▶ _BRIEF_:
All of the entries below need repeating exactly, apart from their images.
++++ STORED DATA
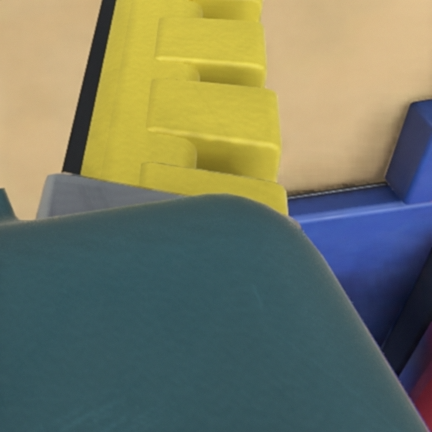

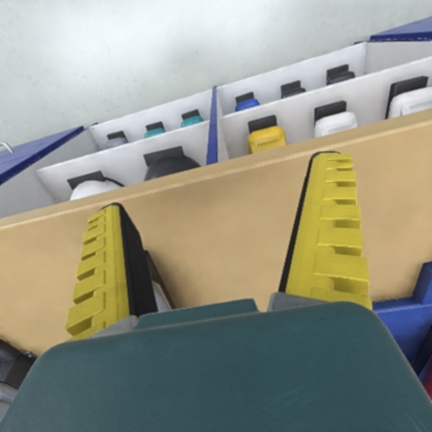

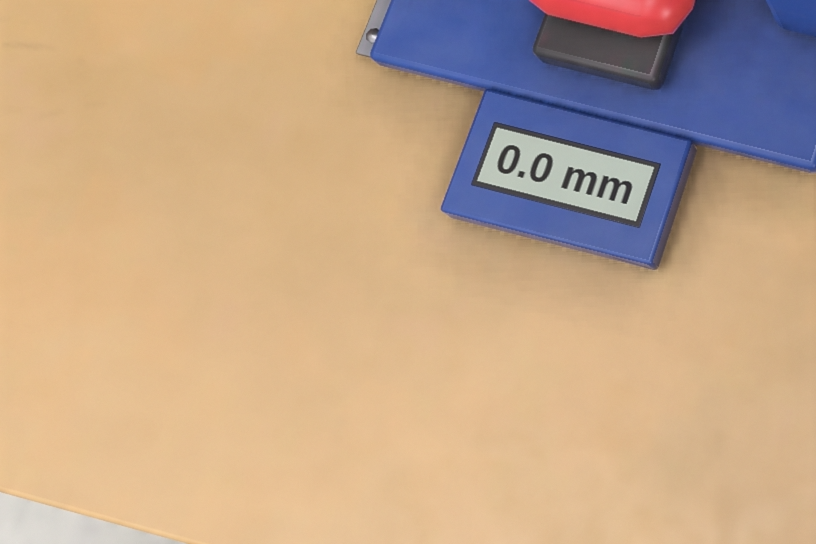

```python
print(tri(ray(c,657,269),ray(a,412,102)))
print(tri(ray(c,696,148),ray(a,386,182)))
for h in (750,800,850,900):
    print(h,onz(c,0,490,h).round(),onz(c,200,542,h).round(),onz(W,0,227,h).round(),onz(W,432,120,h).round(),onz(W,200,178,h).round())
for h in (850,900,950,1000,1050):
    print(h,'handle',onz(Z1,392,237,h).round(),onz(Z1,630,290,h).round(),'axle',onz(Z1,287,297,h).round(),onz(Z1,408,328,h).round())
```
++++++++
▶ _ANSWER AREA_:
```python
print(tri(ray(c,657,269),ray(a,412,102)))
print(tri(ray(c,696,148),ray(a,386,182)))
for h in (750,800,850,900):
    print(h,onz(c,0,490,h).round(),onz(c,200,542,h).round(),onz(W,0,227,h).round(),onz(W,432,120,h).round(),onz(W,200,178,h).round())
for h in (850,900,950,1000,1050):
    print(h,'handle',onz(Z1,392,237,h).round(),onz(Z1,630,290,h).round(),'axle',onz(Z1,287,297,h).round(),onz(Z1,408,328,h).round())
```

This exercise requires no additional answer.